Learn how to find the square of a number without using multiplication(*), division(/) or math operators(pow()).
Example
Input: 5 Output: 25
The simplest solution is to add the same number for same amount of time to get the square of that number.
const square = (n) => { if( n < 0) return n; let result = n; for(let i = 1; i < n; i++){ result += n; } return result; }
Input: console.log(square(5)); Output: 25
Time complexity: O(n).
Space complexity: O(1).
An efficient approach which finds the square of a number in O(logn) without using *, /, or pow().

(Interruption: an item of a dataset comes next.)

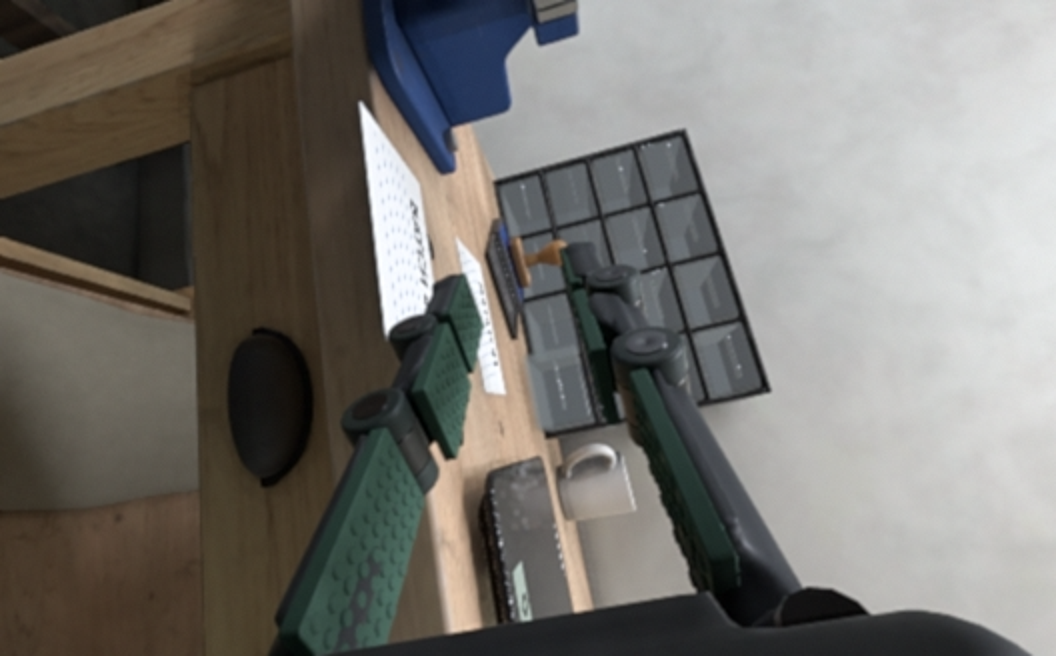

Conceptually this is how it works.
- Create a function which recursively calls itself to find its square.
- In each call check if the number is odd or even.
- If it is even then call the same recursively as
4*square(n/2)
. - If it is odd then
4*square(floor(n/2)) + 4*floor(n/2) + 1
. - In the end return the combined result.

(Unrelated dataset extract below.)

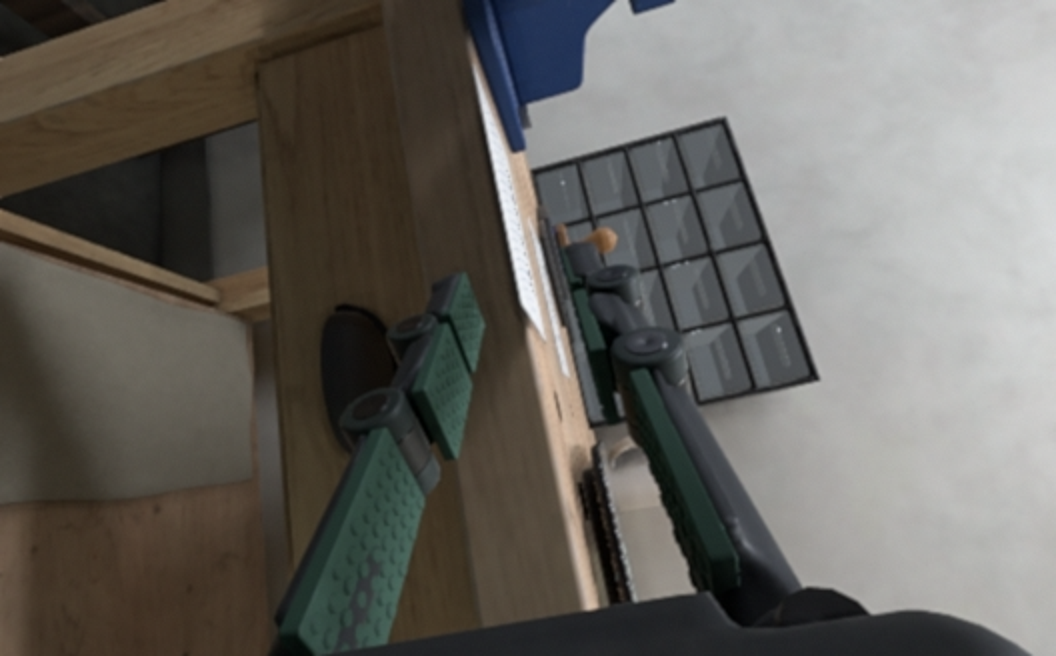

function square(n){ if n === 0 return 0; if n is even return 4*square(n/2) if n is odd return 4*square(floor(n/2)) + 4*floor(n/2) + 1 } Examples: square(6) = 4*square(3) square(3) = 4*(square(1)) + 4*1 + 1 = 9 square(7) = 4*square(3) + 4*3 + 1 = 4*9 + 4*3 + 1 = 49
As we are not allowed to use any mathematical operators we will be using the bitwise shift operators to find the floor values.
const square = (n) => { // Base case if (n == 0) return 0; // Handle negative number if (n < 0) n = -n; // Get floor(n/2) using // right shift let x = n >> 1; // If n is odd if (n % 2 != 0){ return ((square(x) << 2) + (x << 2) + 1); } else { // If n is even return (square(x) << 2); } }
Input: console.log(square(6)); Output: 36
As in the each recursive call we are reducing the number by half so,
Time complexity: O(logn).
Space complexity: O(n) considering the call stacks.